O grande problema, e aqui está o cerne da questão, é que a missão – assim como sua irmã, a vocação – não realizam a pessoa se não são respostas a um grande amor, um gesto de gratidão que sempre será menor do que o dom recebido. É a grandeza do amor recebido que preenche a lacuna entre o tamanho da missão e nossa incapacidade de realizá-la plenamente, que tira do sacrifício o sentido de sofrimento e o ressignifica como doação, que faz normas e obrigações serem vividas como espaços de realização da própria humanidade.

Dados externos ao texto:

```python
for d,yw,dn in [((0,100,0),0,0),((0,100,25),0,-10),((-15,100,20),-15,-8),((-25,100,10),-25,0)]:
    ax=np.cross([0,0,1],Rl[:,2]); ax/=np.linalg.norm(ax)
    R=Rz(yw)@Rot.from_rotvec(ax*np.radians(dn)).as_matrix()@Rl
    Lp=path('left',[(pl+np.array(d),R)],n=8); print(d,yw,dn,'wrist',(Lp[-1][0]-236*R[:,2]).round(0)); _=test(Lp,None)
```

Mas desaprendemos tanto a amar quanto a sermos amados. Para muitos, o próprio cristianismo parece mais uma realização de fariseus estoicos do que de apóstolos cheios de contradições, mas fascinados pelo amor e pela vida que o Mestre lhes transmitia, dedicados a corresponder à alegria do amor Daquele que havia morrido por eles. Se não testemunhamos a missão como a resposta alegre ao amor, realmente temos que aceitá-la como uma imposição que dificilmente nos realizará – mas então, a vida será penetrada pelo grande vazio, que não vem da imposição de uma missão, mas da falta de um amor.